Tim Scott, Once Quiet on Matters of Race, Embraces Key Role on Police Reform

WASHINGTON — Senator Tim Scott has spent much of his career trying to avoid letting the color of his skin define his political identity, keeping a line at the ready to offer to new acquaintances: “I am a Christian who is a conservative,” he likes to say, “— and you may have noticed, I’m black.”

But when protests for racial justice erupted across the nation this month, thrusting Republicans onto the defensive as the public clamored for action to address systemic racism in policing, it was Mr. Scott who marched up to Senator Mitch McConnell, Republican of Kentucky and the majority leader, and asked to write his party’s legislative response. The two men agreed that there was no one better for the job.

The offer, which set in motion the hasty drafting of legislation that Mr. Scott plans to unveil on Wednesday, was the culmination of a subtle transformation for the South Carolina Republican over the past five years. Once determined to make his name on issues like tax cuts and entrepreneurship, rather than his historic status as the first black senator from the South since Reconstruction, Mr. Scott has bit by bit — sometimes reluctantly — become a leader in his party on matters of race.

Mr. Scott, who is frequently described as an eternal optimist guided by his faith, has an exceedingly difficult task. He is trying to balance calls from police unions who are resisting changes and civil rights groups that are clamoring for it, as well as conservative members of his own party and liberals like Senator Cory Booker, Democrat of New Jersey and the only other black man in the Senate. He has been quietly keeping Mr. Trump abreast of his work.

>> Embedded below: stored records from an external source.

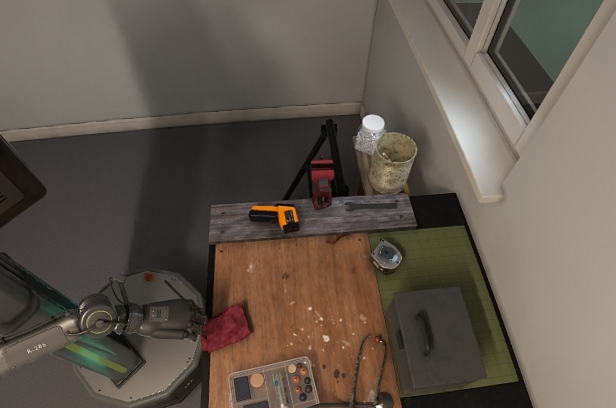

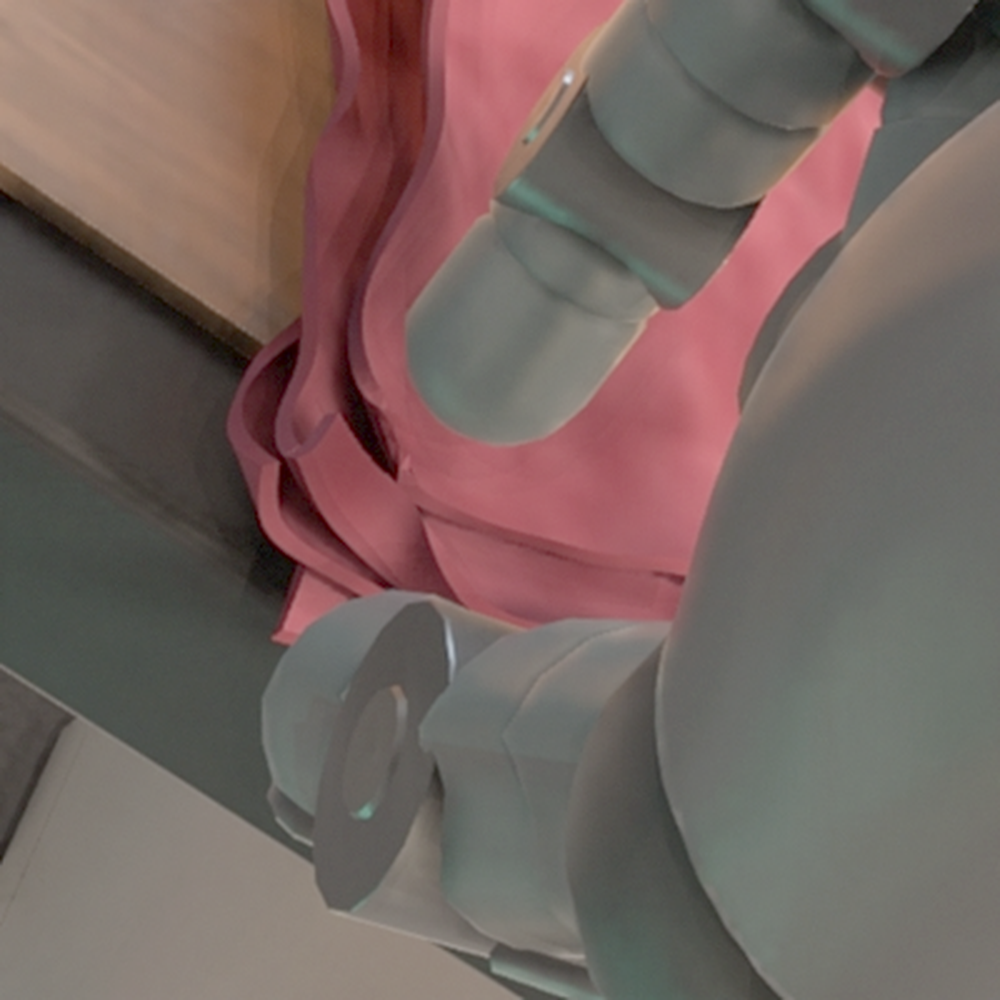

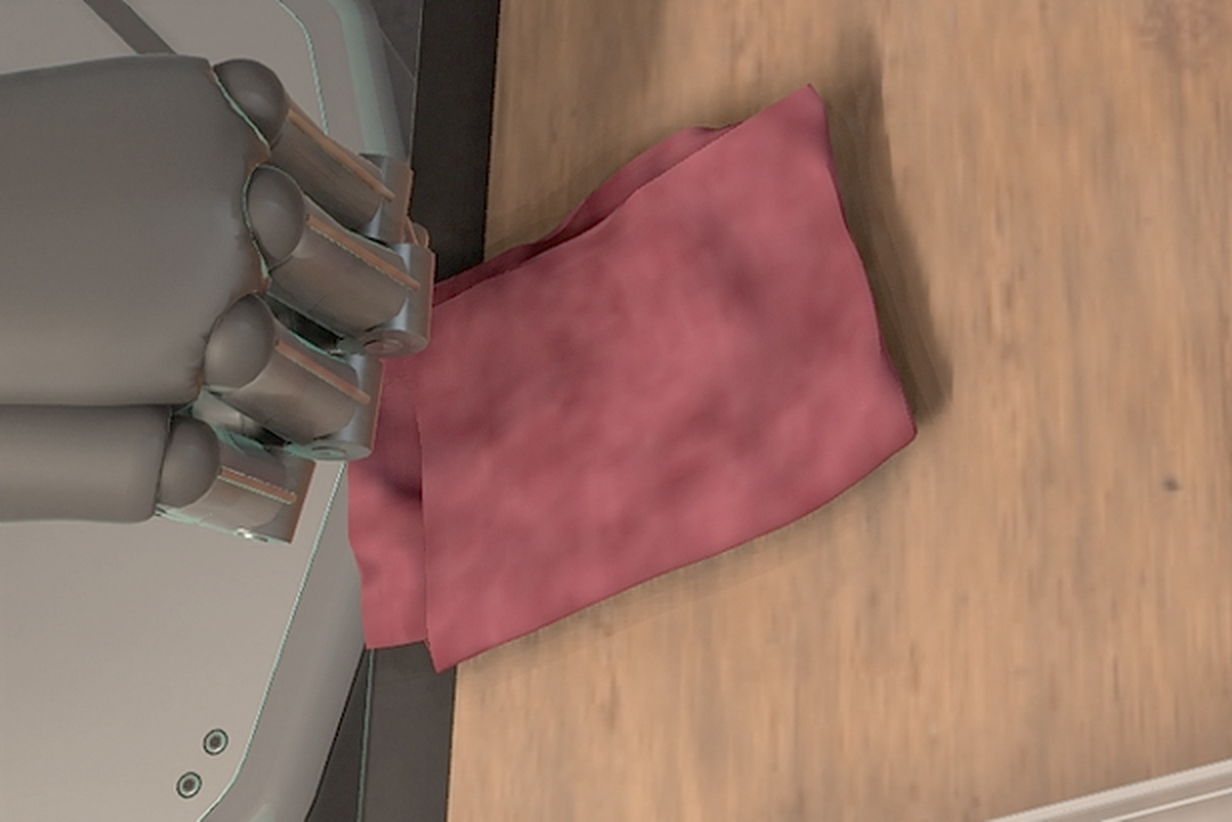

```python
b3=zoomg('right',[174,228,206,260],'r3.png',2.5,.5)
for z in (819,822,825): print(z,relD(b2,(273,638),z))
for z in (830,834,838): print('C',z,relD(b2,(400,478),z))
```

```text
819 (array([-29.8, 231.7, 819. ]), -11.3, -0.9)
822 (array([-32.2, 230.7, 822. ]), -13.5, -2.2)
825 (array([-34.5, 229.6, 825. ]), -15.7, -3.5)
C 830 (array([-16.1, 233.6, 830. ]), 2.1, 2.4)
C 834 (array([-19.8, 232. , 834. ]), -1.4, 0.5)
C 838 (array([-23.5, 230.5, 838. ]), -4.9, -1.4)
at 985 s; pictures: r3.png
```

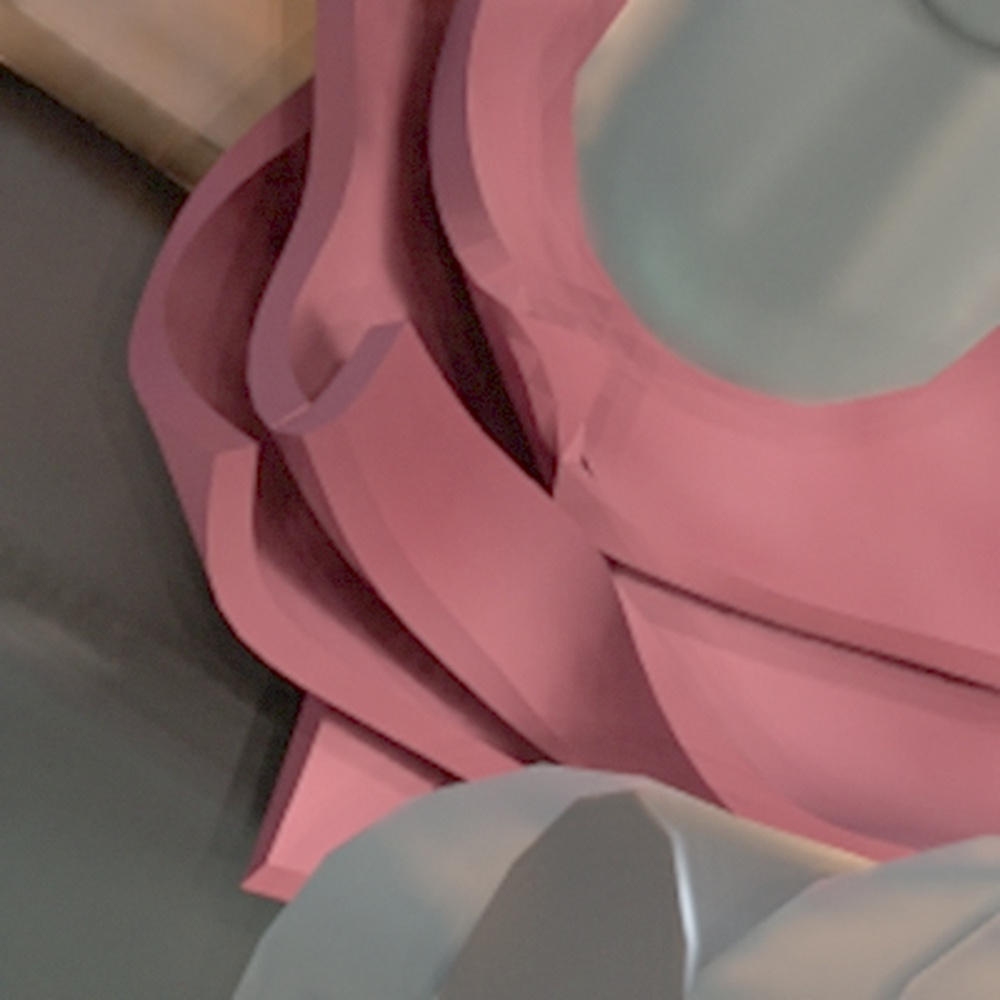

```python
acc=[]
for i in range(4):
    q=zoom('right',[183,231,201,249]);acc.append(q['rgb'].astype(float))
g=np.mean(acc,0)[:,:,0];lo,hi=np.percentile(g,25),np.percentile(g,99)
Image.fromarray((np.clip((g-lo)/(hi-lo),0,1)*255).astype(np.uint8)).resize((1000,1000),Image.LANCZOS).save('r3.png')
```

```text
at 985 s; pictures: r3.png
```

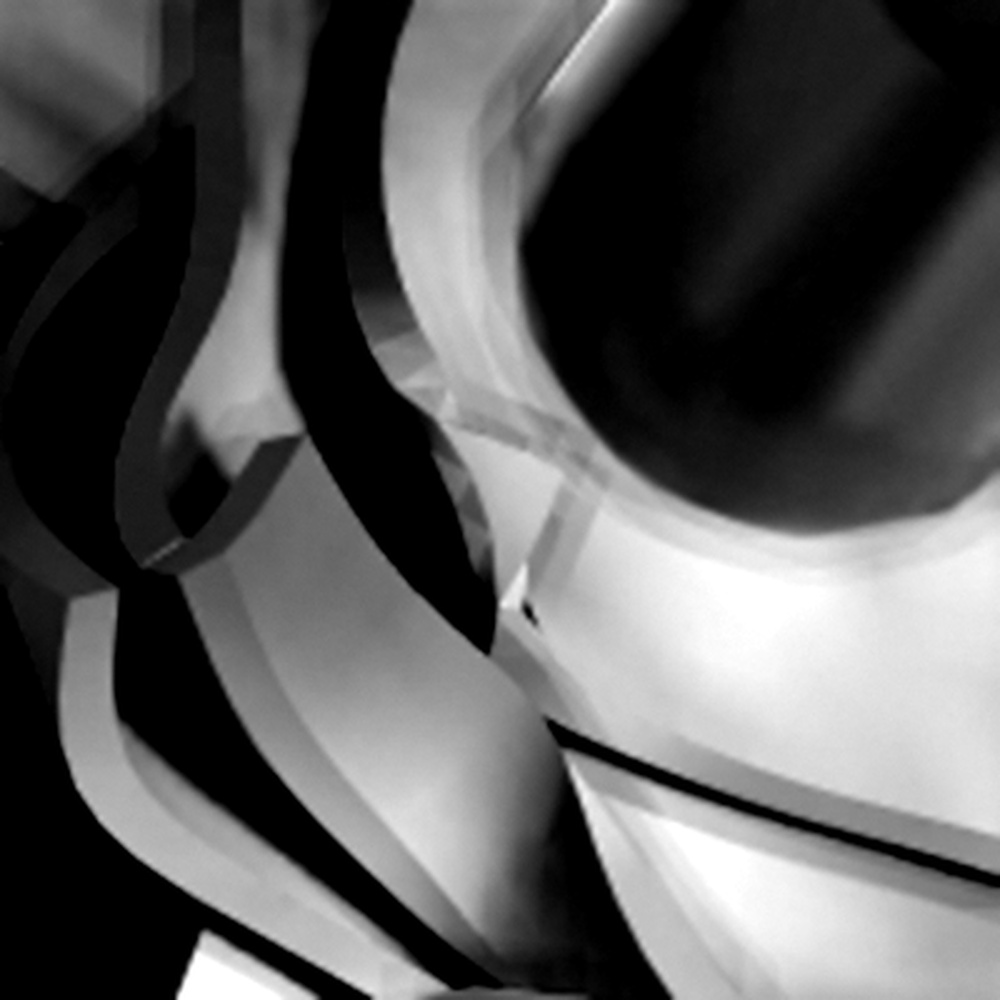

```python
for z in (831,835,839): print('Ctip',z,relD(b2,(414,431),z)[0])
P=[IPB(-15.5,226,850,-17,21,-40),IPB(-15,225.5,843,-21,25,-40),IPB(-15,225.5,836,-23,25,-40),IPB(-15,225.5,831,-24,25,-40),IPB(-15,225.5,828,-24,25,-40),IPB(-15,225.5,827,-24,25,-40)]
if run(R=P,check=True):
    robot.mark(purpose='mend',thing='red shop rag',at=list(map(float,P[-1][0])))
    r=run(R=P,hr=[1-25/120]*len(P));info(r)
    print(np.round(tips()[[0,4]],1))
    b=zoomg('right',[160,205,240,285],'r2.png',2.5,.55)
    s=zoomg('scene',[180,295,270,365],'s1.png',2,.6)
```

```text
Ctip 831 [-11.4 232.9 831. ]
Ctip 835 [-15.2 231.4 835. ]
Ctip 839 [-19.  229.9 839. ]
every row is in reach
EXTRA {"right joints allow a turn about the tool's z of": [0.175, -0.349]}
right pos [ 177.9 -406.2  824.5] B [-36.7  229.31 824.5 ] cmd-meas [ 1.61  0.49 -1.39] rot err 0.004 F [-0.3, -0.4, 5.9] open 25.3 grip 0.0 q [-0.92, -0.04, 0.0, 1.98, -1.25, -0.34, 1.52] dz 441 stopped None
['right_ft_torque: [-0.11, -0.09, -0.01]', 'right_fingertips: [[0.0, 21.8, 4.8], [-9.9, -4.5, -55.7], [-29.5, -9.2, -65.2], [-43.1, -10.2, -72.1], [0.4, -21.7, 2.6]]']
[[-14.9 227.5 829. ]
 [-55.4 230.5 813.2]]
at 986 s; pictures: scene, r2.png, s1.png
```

Mr. Scott has made clear the bill he plans to introduce Wednesday will look quite different from that of Democrats, which would make it easier to prosecute and hold police officers liable for excessive use of force, outlaw chokeholds, and condition federal grants on anti-bias training and data collection. He has signaled that the reforms in his bill will largely be targeted at the local level, and has explicitly ruled out a Democratic measure to change qualified immunity, which shields police officers from being held legally liable for damages sought by citizens whose constitutional rights are found to have been violated.

Raised by a single mother who worked 16-hour days as a nurse’s aide, Mr. Scott grew up sharing a bedroom with his mother and older brother. He did not see the ocean, which carried his ancestors to the United States as slaves in the early 1800s, until he was a young man.

Mr. Scott has said the trajectory of his life began to change in high school, when he met the owner of a local Chick-fil-A who pushed Mr. Scott, then a high school football star, toward business, laying the foundation for his later embrace of the Republican Party and Mr. Scott’s personal mission statement: to have an impact on the lives of one billion people.